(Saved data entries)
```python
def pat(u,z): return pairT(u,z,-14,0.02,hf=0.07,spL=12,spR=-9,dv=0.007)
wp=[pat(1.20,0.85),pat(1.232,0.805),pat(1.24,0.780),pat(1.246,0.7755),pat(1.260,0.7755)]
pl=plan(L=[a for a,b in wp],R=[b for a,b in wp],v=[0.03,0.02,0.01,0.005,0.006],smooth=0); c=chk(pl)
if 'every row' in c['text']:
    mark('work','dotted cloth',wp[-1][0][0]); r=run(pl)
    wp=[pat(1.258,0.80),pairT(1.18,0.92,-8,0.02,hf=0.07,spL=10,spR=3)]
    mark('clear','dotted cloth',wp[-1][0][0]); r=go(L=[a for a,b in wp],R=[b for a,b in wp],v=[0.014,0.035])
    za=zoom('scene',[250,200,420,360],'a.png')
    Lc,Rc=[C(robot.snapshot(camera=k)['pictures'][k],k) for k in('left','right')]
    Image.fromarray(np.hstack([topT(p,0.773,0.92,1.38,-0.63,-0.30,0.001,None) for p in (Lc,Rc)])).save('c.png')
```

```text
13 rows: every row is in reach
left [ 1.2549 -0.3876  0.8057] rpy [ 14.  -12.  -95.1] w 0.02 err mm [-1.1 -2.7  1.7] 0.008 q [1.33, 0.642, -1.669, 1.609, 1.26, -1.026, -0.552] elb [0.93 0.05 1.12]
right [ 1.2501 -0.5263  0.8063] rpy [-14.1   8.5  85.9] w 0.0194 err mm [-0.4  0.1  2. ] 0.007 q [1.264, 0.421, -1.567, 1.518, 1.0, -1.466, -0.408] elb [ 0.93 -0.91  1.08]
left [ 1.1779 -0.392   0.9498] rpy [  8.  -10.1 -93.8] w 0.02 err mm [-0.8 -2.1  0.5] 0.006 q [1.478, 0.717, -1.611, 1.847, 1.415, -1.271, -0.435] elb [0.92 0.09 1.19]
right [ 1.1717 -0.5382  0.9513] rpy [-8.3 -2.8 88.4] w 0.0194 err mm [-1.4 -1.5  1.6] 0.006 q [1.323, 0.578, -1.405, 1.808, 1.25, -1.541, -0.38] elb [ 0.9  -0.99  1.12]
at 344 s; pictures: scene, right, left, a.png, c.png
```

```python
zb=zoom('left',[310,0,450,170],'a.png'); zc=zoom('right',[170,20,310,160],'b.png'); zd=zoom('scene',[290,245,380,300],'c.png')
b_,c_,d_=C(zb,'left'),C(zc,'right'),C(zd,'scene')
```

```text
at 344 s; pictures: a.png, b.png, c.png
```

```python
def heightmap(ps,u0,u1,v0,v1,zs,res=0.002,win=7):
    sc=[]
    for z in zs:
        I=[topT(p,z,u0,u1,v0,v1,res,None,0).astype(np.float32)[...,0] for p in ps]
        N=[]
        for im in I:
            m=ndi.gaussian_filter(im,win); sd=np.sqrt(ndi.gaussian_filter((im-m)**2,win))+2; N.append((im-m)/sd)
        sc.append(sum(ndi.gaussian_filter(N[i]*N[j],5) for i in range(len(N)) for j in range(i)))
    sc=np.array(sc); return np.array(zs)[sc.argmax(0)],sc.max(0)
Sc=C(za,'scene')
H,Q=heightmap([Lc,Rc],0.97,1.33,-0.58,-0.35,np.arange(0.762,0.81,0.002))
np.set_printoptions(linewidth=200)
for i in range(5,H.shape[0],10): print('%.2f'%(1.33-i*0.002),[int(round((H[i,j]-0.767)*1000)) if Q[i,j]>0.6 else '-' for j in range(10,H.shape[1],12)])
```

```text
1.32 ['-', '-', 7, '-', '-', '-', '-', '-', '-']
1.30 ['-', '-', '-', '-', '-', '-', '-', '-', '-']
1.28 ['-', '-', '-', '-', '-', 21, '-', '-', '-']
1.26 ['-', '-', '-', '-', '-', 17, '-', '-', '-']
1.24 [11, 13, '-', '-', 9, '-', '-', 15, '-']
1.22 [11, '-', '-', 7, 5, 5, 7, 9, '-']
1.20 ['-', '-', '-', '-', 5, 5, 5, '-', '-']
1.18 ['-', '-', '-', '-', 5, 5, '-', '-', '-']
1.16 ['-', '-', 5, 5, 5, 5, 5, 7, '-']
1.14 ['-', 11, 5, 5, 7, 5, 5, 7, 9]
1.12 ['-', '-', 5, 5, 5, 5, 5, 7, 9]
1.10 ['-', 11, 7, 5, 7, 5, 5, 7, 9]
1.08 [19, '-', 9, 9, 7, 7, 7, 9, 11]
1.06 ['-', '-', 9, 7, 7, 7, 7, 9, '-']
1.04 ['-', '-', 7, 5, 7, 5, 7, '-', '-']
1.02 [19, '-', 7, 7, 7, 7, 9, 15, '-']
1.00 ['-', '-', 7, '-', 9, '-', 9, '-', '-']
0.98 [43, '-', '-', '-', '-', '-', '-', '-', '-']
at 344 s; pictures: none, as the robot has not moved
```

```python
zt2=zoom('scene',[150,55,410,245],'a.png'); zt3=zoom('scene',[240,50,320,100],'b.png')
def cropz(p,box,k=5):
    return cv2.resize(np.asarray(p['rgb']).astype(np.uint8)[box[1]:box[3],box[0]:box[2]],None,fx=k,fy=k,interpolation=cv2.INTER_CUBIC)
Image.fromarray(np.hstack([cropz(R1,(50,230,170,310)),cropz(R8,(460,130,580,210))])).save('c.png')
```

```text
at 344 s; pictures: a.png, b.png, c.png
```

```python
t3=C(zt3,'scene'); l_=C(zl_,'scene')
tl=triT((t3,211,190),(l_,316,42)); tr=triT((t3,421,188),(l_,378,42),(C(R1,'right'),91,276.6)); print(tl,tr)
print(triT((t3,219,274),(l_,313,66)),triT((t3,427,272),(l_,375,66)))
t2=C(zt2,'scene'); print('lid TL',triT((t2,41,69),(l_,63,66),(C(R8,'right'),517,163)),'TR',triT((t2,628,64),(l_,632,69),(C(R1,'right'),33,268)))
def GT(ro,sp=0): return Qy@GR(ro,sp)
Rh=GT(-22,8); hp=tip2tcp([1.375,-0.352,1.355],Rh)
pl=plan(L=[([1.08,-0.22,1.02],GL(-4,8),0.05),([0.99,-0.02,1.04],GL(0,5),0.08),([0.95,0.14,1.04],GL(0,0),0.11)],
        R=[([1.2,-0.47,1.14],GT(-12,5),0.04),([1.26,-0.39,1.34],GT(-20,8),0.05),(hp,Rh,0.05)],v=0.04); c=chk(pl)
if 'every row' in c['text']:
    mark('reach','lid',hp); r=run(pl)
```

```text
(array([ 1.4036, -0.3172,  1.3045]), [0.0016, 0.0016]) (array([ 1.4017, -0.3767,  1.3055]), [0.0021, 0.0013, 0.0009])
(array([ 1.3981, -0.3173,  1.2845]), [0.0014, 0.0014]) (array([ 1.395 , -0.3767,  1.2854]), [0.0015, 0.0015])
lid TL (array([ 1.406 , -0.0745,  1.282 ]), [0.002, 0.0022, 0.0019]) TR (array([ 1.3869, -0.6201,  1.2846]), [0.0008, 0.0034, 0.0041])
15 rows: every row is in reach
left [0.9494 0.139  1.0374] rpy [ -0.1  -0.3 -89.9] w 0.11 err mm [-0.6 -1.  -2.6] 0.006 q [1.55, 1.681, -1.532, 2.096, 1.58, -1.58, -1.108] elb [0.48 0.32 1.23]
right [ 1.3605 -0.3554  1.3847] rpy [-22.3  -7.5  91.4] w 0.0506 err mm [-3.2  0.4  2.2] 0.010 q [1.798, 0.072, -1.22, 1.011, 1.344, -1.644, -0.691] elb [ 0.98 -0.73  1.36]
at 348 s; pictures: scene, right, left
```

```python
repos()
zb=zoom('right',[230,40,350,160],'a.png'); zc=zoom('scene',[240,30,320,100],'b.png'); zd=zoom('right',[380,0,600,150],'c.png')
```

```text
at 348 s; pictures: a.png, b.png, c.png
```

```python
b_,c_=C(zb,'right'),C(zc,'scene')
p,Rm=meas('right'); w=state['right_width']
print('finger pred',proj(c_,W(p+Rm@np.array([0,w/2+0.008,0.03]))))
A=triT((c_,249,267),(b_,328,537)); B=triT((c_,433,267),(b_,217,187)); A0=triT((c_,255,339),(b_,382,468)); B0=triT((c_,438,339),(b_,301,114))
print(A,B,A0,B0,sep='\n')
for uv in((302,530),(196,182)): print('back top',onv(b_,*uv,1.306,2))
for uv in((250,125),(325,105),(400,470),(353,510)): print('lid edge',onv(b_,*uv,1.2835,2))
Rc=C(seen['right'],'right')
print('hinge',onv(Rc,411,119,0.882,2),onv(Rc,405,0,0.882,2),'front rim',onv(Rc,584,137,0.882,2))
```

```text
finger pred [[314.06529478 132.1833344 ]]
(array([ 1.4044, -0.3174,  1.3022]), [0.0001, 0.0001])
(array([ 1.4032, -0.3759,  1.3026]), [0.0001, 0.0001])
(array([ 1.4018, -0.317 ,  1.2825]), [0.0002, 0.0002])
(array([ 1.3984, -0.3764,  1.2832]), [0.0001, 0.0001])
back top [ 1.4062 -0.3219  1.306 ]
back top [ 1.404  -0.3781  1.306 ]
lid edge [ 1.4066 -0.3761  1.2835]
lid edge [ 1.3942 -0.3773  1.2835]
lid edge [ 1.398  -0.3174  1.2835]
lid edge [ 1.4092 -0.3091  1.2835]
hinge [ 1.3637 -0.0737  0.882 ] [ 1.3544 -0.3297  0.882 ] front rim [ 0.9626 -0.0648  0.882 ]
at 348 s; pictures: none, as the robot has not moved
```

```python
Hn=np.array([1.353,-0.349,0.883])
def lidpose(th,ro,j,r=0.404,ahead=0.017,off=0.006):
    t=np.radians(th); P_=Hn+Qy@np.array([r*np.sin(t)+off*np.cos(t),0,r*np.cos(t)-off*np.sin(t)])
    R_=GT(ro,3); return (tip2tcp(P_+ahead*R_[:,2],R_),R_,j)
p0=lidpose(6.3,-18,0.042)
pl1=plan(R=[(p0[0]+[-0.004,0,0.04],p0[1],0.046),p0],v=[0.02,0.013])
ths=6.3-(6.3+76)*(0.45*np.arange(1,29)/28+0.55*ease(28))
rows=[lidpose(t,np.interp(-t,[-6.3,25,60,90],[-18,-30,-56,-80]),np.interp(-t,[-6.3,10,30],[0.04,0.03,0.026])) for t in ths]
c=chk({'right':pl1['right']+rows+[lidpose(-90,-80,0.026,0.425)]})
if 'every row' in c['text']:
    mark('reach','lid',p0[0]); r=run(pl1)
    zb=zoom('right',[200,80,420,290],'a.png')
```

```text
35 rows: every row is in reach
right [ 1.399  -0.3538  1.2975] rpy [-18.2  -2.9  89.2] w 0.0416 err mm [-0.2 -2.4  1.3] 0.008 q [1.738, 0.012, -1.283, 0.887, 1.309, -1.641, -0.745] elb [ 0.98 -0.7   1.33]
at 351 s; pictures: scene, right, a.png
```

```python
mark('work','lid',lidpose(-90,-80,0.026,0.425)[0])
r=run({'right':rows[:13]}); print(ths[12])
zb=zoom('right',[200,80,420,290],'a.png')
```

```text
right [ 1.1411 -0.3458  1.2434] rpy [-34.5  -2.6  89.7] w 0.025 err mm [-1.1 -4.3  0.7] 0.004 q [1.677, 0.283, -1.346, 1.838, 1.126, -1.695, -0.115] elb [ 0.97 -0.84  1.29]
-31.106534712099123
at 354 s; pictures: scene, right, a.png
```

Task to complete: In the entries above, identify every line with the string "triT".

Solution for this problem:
tl=triT((t3,211,190),(l_,316,42)); tr=triT((t3,421,188),(l_,378,42),(C(R1,'right'),91,276.6)); print(tl,tr)
print(triT((t3,219,274),(l_,313,66)),triT((t3,427,272),(l_,375,66)))
t2=C(zt2,'scene'); print('lid TL',triT((t2,41,69),(l_,63,66),(C(R8,'right'),517,163)),'TR',triT((t2,628,64),(l_,632,69),(C(R1,'right'),33,268)))
A=triT((c_,249,267),(b_,328,537)); B=triT((c_,433,267),(b_,217,187)); A0=triT((c_,255,339),(b_,382,468)); B0=triT((c_,438,339),(b_,301,114))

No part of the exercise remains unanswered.